Most people go through a lot of back and forth thinking before deciding to get (or forget about) addiction treatment.

And this makes a lot of sense - it’s a big, expensive, disrupting, life-changing decision, after all.

So you should take some time to think about it, to make sure it’s what you really want and that you’re ready to get it.

But what do you do after you’ve thought about it every which way from Sunday and you’re still no closer to a decision!??!!

That’s when you pull a few tricks out of the bag, like this values exercise, that help you structure your thoughts, organize your priorities – and ultimately make a decision that’s really in your best interest.

So if you’re on the fence and can’t make up your mind, take a few minutes to complete the following exercise and you might just find the answer you’ve been searching for.

Values Clarification Exercise (Living a Conscious Life)

We want to move toward our goals and live according to our values.      

Instead, we often just drift along, letting life circumstances and convenience dictate our actions.

And sometimes we even forget to think about what we really want out of life

You have a better chance of living the life you want if:

  1. You identify specific goals and values
  2. You make life decisions that match your values and move you toward your goals

This is an exercise that will help you to identify your ideal goals and values, so you can make better decisions and live a more conscious life. After you complete this exercise you may gain a better sense about whether or not getting addiction treatment makes sense right now.

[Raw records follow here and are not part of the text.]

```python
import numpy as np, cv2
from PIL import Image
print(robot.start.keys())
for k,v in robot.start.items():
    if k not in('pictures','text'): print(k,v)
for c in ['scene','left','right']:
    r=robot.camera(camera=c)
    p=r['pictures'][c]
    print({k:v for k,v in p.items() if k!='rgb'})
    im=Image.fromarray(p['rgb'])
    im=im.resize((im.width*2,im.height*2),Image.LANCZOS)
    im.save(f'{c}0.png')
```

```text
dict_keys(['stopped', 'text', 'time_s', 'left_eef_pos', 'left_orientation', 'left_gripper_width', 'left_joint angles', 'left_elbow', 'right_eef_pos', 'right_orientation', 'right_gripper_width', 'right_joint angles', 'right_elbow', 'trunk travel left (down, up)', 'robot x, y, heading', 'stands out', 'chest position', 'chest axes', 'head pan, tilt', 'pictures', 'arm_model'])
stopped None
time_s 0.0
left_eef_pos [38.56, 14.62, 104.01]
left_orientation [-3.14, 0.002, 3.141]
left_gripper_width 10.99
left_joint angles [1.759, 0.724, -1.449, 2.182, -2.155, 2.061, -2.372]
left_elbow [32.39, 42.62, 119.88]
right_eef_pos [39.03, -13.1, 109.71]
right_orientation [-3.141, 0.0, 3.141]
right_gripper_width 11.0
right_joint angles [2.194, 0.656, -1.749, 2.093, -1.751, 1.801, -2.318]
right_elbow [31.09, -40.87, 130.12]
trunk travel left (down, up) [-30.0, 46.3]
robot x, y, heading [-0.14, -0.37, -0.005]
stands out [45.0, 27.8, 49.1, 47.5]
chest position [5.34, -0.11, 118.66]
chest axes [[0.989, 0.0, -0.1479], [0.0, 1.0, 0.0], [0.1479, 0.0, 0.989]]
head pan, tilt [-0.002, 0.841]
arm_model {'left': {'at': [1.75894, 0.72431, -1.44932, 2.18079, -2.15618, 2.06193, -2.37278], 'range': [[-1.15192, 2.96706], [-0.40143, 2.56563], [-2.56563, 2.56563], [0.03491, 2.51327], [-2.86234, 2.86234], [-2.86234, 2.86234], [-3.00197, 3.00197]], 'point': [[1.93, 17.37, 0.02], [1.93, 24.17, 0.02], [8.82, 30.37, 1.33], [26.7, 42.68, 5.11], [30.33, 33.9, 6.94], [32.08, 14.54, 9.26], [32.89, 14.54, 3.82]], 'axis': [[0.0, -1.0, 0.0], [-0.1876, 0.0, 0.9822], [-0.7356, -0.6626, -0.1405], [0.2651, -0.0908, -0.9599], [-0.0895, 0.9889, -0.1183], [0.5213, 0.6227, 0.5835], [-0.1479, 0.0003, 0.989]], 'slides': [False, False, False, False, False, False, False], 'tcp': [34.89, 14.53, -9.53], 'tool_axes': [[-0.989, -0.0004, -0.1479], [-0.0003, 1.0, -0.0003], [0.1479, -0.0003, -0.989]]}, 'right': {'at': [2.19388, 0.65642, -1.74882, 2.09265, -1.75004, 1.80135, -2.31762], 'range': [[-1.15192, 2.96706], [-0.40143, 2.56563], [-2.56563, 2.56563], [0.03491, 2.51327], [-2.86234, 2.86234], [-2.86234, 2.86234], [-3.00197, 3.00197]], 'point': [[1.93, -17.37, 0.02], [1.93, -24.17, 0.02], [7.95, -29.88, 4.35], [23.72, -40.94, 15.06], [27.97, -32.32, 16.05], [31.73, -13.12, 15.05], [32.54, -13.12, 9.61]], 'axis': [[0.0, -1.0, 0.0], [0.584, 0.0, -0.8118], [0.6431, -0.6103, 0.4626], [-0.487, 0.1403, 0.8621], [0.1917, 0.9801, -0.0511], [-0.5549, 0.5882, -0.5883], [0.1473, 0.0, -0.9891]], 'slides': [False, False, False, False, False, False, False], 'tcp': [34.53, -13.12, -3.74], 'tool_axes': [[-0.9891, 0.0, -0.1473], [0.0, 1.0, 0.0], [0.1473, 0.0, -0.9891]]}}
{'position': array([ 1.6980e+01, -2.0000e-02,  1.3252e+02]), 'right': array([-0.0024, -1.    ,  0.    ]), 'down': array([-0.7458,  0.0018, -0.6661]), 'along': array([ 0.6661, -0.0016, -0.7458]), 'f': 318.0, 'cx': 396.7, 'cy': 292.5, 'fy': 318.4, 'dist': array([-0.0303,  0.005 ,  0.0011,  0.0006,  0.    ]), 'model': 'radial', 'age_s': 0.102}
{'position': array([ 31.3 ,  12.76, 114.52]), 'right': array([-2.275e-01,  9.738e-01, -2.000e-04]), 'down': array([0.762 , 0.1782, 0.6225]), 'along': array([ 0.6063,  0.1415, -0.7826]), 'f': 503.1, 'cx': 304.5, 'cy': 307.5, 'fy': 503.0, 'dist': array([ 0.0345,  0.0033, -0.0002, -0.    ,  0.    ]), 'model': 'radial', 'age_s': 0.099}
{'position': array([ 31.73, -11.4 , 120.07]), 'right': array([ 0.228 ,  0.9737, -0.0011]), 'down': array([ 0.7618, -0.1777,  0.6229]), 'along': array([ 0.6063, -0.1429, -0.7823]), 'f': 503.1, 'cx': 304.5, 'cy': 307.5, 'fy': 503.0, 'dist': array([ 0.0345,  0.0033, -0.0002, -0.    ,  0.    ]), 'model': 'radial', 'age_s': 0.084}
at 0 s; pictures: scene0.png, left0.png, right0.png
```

Identifying Your Values and Goals

The idea is to figure out how the ‘ideal you’ would behave in different situations, compare the ideal you to the 'current you' – and then see if you need/want to take some action to move yourself closer to the person you’d love to be.

For this exercise:

  1. Imagine that anything is possible. Do not let ‘reality’ intrude too much. For example, even if you think you have no chance of reconciling with your father, if that’s a goal you’d like to achieve (were anything possible) then write it down.
  2. You don’t need to show this list to anyone, so make sure to write down what YOU WANT, not what someone else (or society) would consider appropriate. There are no right or wrong answers, there is only you and your inner drives and values.

The 9 Domains

Grab a piece of paper and write out value and goal statements for the following 9 domains of life.

1. Romantic Relationships

What type of romantic relationship would you like to have? In an ideal world, what is your relationship like? How does the ideal you behave in a relationship? List some specific examples of what you’d do in a relationship if you were always your best self.

2. Family Relationships

What kind of relationship would you like to have with loved ones (siblings, parents etc.) Imagining these relationships, what adjectives would you use to describe them (for example, supportive, loving etc.) Give specific examples of how the perfect you would treat other family members.

3. Friendships

How would the ideal you treat your friends? What are some things that you would do to create/sustain great friendships? What would a perfect friendship look like to you?

4. Career

In an ideal world, what type of work would you like to do? How would the ideal you treat co-workers and employers?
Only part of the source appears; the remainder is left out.